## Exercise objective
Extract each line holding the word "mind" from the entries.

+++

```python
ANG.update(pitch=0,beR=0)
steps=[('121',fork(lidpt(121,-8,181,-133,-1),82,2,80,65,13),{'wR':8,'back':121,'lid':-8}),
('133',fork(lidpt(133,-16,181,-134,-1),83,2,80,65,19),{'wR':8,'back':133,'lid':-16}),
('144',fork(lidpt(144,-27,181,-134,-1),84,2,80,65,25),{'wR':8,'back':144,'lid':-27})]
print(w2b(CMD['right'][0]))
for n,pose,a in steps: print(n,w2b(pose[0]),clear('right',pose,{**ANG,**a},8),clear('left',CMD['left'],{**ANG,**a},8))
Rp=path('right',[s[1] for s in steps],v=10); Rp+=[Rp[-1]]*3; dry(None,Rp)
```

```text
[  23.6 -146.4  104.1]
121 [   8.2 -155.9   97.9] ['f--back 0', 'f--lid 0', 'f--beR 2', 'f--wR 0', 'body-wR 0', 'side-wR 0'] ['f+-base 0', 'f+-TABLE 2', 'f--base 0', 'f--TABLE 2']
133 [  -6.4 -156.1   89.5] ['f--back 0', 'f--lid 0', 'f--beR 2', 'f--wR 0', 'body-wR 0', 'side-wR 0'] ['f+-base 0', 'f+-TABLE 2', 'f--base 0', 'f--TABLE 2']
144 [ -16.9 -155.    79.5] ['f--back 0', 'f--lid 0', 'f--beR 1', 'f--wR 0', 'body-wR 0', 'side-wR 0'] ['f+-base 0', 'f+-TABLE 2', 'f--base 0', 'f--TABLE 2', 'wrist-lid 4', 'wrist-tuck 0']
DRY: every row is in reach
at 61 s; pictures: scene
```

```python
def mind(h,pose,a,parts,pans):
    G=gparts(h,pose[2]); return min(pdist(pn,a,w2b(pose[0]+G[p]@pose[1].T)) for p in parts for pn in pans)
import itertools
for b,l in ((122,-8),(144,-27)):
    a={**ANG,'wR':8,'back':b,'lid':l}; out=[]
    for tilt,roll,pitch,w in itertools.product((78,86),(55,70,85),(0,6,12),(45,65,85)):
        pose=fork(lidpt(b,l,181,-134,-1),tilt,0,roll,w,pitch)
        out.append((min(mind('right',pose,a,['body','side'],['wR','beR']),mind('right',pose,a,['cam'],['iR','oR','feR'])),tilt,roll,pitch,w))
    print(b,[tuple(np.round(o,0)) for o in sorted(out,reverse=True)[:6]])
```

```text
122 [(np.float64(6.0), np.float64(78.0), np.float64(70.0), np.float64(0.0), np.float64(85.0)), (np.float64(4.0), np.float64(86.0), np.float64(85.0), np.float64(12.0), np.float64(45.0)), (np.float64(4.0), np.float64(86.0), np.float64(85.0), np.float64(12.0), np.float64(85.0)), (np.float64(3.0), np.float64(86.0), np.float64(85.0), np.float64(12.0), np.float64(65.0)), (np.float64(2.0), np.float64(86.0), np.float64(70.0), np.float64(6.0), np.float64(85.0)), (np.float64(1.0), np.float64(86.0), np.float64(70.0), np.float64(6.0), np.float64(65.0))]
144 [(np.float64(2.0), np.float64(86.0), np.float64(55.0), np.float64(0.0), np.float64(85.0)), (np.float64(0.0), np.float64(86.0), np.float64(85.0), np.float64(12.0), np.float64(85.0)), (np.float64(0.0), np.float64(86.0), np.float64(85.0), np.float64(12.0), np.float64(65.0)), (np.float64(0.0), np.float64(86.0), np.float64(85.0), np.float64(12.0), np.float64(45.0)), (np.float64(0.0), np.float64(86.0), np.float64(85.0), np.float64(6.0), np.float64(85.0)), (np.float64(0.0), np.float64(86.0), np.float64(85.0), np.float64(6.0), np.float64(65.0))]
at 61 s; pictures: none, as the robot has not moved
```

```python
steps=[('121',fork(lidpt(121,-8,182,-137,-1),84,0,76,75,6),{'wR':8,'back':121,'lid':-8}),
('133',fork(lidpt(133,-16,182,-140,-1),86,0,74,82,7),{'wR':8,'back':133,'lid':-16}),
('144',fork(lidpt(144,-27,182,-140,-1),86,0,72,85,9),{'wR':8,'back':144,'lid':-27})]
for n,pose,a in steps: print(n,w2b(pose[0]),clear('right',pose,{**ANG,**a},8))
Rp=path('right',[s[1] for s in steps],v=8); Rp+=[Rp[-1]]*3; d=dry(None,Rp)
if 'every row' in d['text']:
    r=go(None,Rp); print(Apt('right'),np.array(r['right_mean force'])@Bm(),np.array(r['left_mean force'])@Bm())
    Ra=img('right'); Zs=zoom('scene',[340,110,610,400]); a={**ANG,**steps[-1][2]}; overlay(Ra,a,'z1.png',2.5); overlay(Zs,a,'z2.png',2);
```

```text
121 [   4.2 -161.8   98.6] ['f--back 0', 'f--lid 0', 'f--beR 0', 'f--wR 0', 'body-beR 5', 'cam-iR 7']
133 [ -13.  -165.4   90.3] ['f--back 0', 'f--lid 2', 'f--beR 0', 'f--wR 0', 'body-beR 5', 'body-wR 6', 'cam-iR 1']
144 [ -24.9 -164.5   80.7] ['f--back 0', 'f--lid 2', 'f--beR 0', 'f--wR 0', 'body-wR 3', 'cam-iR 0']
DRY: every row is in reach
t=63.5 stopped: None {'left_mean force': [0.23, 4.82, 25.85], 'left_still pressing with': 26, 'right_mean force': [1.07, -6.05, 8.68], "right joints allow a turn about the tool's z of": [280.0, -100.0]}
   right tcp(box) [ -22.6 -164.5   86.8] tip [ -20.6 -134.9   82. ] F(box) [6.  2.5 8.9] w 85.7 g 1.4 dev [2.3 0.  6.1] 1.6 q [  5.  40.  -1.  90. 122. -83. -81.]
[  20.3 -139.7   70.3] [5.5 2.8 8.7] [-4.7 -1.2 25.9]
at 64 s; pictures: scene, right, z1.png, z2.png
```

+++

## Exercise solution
def mind(h,pose,a,parts,pans):
        out.append((min(mind('right',pose,a,['body','side'],['wR','beR']),mind('right',pose,a,['cam'],['iR','oR','feR'])),tilt,roll,pitch,w))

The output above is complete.